“罢了,不写了。”齐妙又揉皱了一张纸,将笔放下,有些烦躁。
看来她注定做不了温柔贤淑的女子。
“小姐,其实奴婢觉着您的字已经很好看啦,没必要改变啊。”夏霜一边收拾桌子,一边劝。
“不管好不好看,这字我是不练了,白费力气。”齐妙揉了揉发酸的手腕,说得有些咬牙切齿。
“对了小姐,您走后第二日,连小姐又来找您呢,奴婢差点儿忘了这事。”夏霜忽然想起这事,忙说道。
“喔?”齐妙黑眸一亮。
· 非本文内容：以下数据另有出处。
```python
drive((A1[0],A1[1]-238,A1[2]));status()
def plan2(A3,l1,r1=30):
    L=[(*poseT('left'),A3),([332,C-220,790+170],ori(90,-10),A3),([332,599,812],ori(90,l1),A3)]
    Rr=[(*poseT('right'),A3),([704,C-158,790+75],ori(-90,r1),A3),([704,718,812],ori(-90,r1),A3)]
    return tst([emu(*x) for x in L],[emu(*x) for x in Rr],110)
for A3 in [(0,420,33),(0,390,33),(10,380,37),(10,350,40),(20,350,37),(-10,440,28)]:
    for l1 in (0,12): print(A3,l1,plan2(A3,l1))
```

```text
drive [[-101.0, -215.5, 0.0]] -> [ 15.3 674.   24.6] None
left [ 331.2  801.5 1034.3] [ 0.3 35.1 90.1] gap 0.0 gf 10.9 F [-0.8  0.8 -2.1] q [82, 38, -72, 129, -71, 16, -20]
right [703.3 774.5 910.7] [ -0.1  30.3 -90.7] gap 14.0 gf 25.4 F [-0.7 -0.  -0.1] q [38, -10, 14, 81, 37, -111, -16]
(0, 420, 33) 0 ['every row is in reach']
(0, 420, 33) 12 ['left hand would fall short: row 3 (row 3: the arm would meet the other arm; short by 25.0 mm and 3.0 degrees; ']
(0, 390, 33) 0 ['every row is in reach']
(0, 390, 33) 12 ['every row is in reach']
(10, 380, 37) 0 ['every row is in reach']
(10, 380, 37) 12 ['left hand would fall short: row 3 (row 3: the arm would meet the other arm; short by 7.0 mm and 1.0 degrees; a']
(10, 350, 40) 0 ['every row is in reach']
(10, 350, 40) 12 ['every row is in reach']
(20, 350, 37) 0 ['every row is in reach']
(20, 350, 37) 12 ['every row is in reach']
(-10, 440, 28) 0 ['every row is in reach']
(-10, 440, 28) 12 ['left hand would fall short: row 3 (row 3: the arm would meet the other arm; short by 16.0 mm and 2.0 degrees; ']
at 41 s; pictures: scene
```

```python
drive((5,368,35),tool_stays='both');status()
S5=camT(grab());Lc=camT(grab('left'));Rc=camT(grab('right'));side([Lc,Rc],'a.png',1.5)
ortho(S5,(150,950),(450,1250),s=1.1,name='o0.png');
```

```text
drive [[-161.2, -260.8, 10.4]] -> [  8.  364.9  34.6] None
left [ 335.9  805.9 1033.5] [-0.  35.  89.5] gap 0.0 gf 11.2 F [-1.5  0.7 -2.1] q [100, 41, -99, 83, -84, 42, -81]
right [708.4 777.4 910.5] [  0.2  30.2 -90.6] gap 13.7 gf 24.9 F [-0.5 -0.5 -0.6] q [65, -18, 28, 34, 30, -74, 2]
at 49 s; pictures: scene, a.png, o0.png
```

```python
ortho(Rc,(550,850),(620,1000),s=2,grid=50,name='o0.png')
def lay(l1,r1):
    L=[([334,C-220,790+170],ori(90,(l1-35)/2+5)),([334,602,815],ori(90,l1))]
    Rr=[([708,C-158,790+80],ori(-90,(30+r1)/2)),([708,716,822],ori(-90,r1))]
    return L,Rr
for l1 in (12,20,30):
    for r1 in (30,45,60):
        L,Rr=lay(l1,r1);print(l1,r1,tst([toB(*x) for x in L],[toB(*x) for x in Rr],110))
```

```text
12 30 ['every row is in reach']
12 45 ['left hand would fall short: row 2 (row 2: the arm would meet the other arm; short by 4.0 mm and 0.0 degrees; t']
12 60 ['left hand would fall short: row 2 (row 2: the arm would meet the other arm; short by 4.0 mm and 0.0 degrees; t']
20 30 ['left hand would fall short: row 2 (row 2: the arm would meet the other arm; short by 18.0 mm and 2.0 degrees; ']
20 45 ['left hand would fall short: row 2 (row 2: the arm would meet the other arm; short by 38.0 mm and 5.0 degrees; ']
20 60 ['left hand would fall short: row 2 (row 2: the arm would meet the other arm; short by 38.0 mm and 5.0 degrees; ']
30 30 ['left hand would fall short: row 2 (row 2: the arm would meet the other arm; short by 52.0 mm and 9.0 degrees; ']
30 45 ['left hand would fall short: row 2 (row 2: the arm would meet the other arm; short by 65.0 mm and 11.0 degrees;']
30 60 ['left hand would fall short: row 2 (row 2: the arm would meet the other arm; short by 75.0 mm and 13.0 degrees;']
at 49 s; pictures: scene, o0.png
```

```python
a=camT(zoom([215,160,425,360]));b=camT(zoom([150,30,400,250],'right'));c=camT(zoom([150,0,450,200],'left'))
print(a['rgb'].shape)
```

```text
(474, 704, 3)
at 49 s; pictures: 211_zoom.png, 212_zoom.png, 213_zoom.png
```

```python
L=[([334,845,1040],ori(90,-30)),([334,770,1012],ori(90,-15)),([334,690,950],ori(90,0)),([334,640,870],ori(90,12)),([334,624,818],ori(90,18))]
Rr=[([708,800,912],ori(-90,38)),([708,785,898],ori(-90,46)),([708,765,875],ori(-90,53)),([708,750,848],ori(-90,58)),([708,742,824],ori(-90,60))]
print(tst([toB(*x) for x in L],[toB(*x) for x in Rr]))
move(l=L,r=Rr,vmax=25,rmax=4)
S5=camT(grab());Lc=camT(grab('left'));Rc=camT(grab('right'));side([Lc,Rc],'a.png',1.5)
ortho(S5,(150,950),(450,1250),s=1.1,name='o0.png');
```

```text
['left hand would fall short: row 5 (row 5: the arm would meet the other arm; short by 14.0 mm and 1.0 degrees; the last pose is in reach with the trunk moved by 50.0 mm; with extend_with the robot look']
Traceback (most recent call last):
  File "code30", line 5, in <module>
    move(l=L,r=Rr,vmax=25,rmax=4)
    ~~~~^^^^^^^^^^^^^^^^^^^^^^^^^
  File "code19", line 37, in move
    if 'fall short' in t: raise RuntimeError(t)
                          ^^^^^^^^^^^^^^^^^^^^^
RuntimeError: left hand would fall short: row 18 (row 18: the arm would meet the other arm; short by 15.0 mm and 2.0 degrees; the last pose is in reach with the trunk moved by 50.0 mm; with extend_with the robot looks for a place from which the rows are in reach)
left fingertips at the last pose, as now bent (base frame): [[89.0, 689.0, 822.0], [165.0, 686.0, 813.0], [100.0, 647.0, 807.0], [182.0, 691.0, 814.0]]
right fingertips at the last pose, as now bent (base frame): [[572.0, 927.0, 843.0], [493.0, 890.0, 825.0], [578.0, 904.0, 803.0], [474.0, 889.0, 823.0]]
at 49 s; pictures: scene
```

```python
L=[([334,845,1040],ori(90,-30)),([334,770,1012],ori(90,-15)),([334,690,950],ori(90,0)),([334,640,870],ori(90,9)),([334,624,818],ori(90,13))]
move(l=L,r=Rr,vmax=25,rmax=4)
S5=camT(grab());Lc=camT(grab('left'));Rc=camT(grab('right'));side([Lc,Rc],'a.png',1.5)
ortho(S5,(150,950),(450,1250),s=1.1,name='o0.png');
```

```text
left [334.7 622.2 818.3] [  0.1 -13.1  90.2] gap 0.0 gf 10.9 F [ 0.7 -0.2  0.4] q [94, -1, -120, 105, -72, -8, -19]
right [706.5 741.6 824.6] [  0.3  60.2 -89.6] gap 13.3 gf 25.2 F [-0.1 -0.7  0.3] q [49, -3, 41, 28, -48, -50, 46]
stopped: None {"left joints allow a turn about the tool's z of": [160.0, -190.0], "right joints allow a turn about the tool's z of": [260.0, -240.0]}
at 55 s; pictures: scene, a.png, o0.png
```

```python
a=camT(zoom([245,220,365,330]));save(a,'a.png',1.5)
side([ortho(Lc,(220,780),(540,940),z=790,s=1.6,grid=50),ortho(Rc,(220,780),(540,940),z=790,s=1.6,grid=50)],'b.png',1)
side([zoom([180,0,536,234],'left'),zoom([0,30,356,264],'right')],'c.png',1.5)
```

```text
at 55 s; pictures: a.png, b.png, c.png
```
问,“她来做什么?”
夏霜答道,“她又拎了个食盒,听说小姐您不在府里,她好像很失望呢,后来夫人打发她走了,说小姐您回来后会让人知会她。”
可能是因为徐氏提亲的缘故。沈氏也不喜欢连蔓芝。
所以齐妙回来后。她并没有将这事说给齐妙听,更没有派人去连家送个消息。
齐妙眸子微微眯起,说道。“她如此关心我,我怎能辜负,夏霜姐姐,回头你送个信去连家吧。就说我回来了。”
夏霜道是。
等屋子里收拾妥当之后,齐妙换了衣裳去海棠苑找母亲说话。
见宝珠、宝笙几人齐唰唰的守门。齐妙不由拧眉。
她加快脚步。
宝珠几人没有像往常那样打帘子,反而迎了过来,说道,“小姐先请回吧。夫人有些小事儿要处理呢。”
似有阻拦她上前之意。
“何事?”齐妙言简言赅的问。
“具体什么事儿奴婢们也不太清楚,云妈妈在里面呢。”宝珠应道。
“屋子里就母亲和云妈妈?”齐妙又问。
“是的。”宝珠点头。
齐妙微微颔首。
观宝珠几人的表情,应该不是好事儿。
娘会不会与父亲起争执了?
这个念头一起。她便认为可能性极大。
齐妙快步上前,不理会宝珠几人的阻止。强行进了母亲的屋子。
进屋后,她一眼就发现母女双眼肿得像桃子一样,云妈妈正在低声和母亲说着什么。
“娘,您这是怎么了?”齐妙急了,忙奔上前。
“妙…妙儿,你怎么进来了。”沈氏下意识的想要将脸藏起来。
人都到了跟前,又哪儿能藏得了。
“娘,谁欺负您了?”齐妙绷着脸,非常严肃的问。
母亲红肿的双眼灼伤她的心。
“哪有,被风迷了眼睛而已。”沈氏强笑着答道。
“小姐您陪夫人说说话,奴婢先下去。”云妈妈轻轻拍了下齐妙的胳膊,意味深长的看了她一眼。
云妈妈这个小动作,让齐妙更笃定母亲与父亲之间起冲突了。
屋子里只有齐妙和母亲,很安静。
她在母亲身旁坐下,直接问,“娘,您和父亲吵架了,对吗?”
“也不算吵吧。”沈氏轻轻摇头。
“到底怎么回事?”齐妙紧紧握着母亲的双手,皱眉。
“好吧,娘都告诉你。”沈氏也不想隐瞒,就将今日所发生的事情说了遍。
包括她后来冲齐正致发火所说的那些话。
听完经过,对十斤上门送礼,齐妙有些惊讶,可对父亲的举止,她则是愤怒。
不在乎十斤怎么看她,她只是恼父亲怎么还这样糊涂。
她先前还想着父亲这回受了伤,伤好之后一定会吸取教训,往后不再轻信他人,对白莲母女也一定有了更深的认识。
可结果呢,他还在心疼怜惜她们。
白莲那一刀不仅没有扎醒他,反而让他更傻了。
对父亲,齐妙真的已是无力吐槽。
她只能默默的在想,为何上天要赐一位顽固不化的父亲给她?
“娘,您就别伤心了,父亲的反应,我们不是早有预测嘛,他要是不这么做,那就不是他了。”齐妙语气轻松的劝着母亲。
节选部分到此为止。